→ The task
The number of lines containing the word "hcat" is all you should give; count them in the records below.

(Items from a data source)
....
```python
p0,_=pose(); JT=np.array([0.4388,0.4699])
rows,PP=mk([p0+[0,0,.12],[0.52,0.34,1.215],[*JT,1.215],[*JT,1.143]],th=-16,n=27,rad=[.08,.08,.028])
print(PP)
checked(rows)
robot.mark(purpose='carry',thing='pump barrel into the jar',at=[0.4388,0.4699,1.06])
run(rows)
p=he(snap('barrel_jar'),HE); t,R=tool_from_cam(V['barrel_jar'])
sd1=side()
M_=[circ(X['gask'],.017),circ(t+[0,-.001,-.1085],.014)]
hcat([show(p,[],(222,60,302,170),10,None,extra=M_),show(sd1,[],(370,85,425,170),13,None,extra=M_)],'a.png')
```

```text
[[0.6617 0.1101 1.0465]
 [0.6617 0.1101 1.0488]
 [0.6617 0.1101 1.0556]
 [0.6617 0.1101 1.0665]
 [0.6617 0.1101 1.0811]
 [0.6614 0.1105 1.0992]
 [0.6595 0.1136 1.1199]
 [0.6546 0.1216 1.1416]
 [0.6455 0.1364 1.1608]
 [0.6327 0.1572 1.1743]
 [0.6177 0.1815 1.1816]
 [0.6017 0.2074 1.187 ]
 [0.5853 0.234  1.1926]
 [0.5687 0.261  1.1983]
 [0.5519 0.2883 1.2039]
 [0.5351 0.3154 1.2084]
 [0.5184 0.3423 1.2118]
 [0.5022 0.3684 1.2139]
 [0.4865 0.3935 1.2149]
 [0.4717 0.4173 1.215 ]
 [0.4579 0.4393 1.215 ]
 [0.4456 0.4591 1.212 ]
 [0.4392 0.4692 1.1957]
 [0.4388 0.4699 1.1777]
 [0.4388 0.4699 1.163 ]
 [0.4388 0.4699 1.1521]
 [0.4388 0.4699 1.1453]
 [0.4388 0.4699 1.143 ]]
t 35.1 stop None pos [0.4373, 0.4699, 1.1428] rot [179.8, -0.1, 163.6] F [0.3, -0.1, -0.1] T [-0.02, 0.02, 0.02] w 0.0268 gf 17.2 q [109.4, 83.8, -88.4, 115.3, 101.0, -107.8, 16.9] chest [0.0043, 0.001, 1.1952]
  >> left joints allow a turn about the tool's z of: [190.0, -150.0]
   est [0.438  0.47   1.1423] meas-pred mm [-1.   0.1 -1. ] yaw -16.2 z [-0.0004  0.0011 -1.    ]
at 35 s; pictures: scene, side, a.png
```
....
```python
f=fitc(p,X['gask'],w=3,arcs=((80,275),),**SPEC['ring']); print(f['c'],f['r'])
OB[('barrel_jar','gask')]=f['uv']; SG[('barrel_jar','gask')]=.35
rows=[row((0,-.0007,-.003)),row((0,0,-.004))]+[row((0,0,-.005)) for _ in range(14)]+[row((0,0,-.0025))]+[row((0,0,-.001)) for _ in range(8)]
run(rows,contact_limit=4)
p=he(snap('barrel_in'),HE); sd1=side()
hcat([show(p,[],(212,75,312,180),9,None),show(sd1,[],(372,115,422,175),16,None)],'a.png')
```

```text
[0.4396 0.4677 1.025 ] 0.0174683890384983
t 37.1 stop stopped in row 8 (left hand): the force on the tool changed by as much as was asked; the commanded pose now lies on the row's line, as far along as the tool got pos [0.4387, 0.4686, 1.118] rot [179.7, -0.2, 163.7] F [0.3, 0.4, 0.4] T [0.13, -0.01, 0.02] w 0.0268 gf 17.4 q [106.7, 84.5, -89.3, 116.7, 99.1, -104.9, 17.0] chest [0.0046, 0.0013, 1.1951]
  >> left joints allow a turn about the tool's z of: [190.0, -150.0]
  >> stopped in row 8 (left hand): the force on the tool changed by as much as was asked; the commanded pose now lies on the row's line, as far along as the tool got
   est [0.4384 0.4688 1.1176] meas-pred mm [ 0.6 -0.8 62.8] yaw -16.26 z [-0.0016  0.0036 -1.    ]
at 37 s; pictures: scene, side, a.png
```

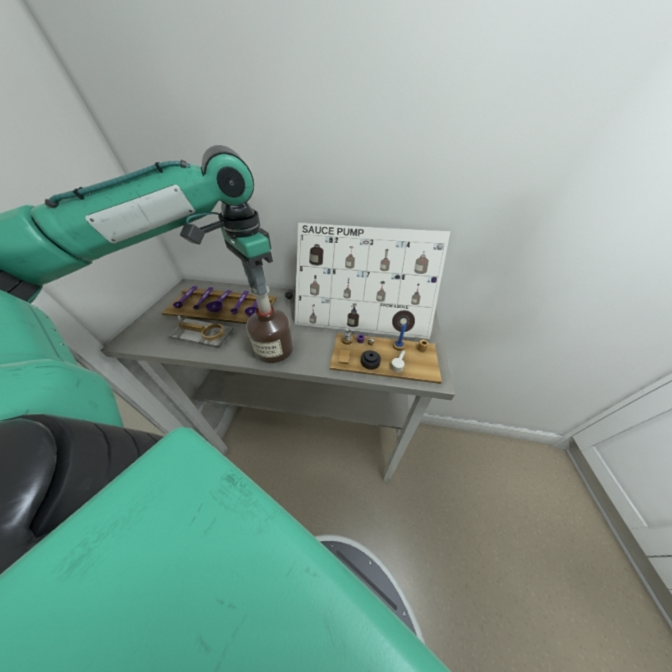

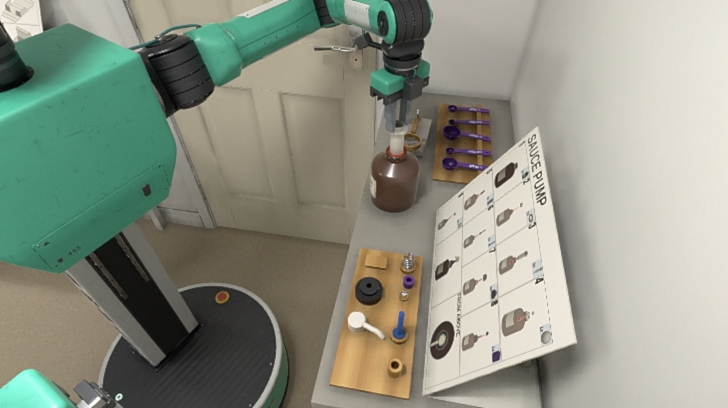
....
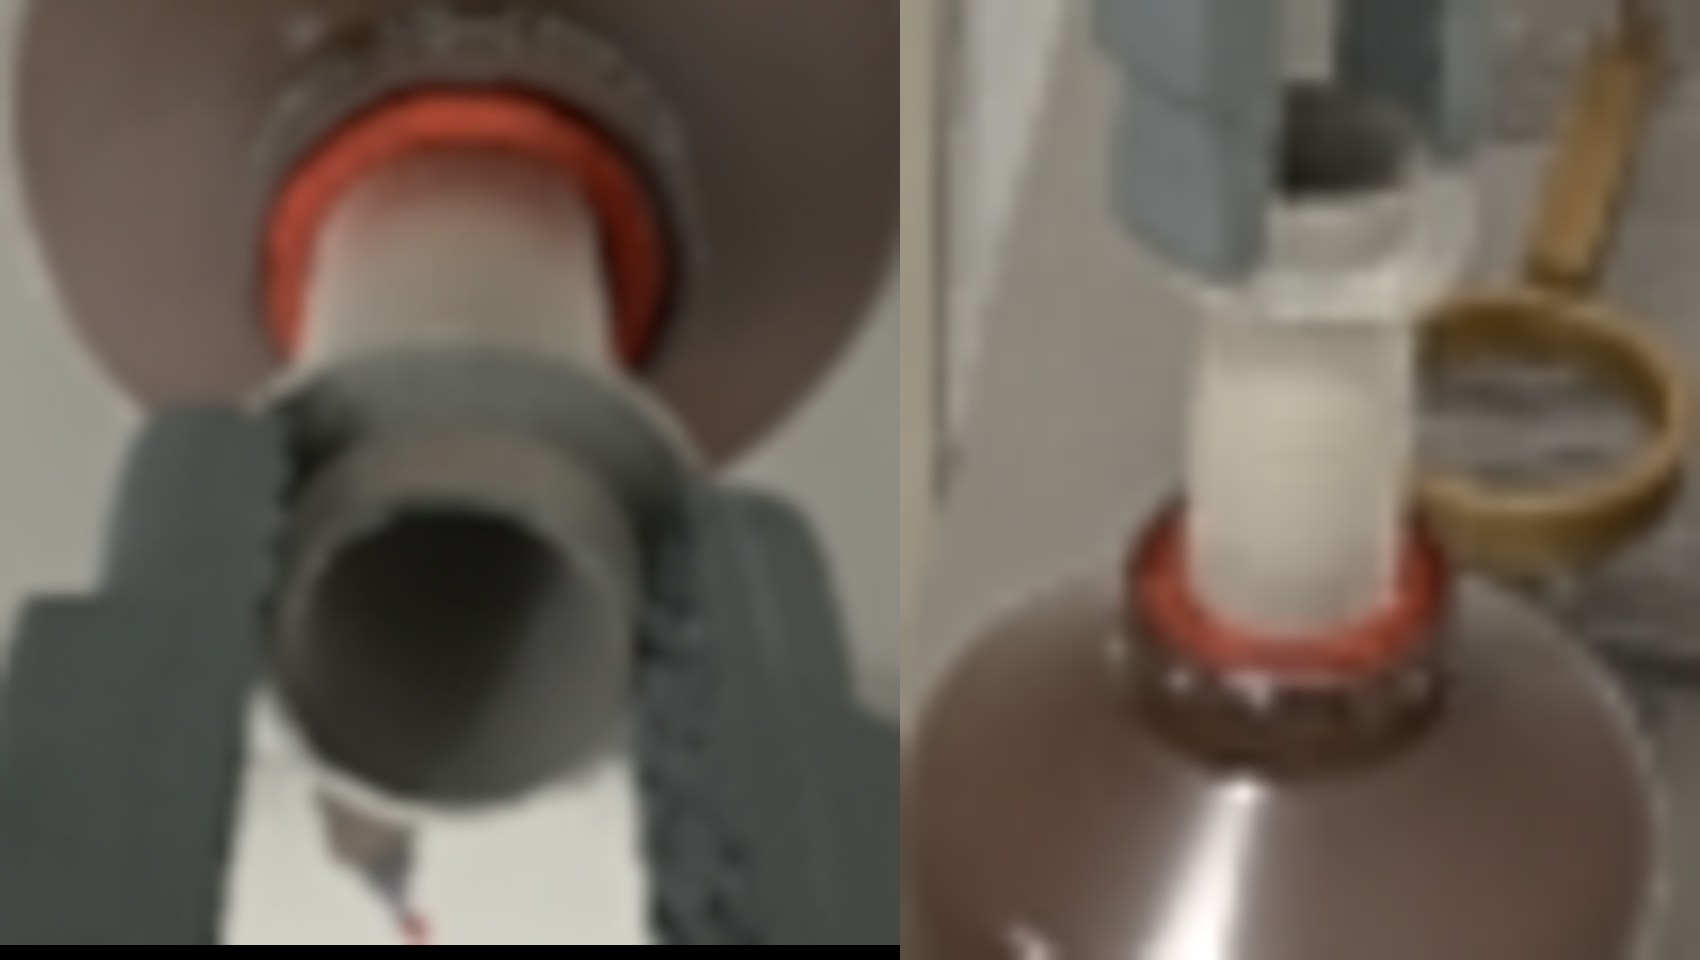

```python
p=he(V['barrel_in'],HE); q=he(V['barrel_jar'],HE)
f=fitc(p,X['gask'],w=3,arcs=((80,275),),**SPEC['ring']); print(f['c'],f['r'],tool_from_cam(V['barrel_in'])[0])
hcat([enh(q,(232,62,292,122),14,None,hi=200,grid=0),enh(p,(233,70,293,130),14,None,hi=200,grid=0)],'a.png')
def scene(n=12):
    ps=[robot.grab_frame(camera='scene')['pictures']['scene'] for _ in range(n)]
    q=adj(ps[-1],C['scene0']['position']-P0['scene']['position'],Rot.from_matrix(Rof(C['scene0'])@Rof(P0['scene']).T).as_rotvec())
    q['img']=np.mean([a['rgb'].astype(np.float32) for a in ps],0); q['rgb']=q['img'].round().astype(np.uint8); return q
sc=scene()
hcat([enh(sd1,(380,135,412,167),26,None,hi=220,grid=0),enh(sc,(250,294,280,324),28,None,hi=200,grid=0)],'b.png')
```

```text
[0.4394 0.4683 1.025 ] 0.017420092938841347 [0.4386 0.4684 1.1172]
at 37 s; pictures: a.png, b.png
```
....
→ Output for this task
4